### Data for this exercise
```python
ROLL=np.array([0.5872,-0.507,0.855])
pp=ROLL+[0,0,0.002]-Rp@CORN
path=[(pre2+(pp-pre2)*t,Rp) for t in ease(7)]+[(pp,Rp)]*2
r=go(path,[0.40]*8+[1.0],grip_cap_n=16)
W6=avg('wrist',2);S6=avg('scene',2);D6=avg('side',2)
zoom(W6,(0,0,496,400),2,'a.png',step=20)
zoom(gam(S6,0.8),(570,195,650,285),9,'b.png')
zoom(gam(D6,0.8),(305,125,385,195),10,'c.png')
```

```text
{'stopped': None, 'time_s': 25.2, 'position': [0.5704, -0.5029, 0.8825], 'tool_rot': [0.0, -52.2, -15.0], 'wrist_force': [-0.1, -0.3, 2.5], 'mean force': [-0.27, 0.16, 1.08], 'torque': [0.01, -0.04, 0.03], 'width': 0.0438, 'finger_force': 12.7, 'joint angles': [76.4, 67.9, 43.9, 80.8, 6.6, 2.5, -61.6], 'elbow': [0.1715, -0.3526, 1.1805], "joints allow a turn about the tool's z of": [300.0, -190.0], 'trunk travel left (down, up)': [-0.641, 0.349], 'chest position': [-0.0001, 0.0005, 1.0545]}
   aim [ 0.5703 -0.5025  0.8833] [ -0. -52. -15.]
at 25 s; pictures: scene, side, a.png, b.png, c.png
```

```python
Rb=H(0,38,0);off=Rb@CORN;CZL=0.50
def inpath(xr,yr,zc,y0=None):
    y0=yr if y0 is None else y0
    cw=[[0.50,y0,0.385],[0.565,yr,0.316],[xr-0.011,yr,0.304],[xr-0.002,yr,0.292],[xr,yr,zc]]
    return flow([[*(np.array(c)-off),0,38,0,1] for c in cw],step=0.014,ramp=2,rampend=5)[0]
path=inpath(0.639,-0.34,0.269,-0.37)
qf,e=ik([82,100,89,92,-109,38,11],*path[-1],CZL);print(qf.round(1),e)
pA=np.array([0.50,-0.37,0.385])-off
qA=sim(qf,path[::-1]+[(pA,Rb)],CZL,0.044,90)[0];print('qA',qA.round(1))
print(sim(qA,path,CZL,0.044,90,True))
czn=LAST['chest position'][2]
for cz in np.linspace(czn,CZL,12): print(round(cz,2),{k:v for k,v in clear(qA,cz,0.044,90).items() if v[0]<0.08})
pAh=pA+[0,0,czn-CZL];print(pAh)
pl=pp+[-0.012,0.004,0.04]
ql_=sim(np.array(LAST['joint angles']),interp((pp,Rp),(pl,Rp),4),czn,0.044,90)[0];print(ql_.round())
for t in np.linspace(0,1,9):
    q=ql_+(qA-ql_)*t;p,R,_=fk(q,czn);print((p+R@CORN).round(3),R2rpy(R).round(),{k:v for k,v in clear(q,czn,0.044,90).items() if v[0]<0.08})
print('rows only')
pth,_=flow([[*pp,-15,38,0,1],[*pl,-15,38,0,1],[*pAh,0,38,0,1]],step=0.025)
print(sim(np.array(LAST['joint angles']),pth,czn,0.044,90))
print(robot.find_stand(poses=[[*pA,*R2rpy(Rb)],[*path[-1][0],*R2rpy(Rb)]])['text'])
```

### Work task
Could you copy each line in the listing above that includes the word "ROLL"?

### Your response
ROLL=np.array([0.5872,-0.507,0.855])
pp=ROLL+[0,0,0.002]-Rp@CORN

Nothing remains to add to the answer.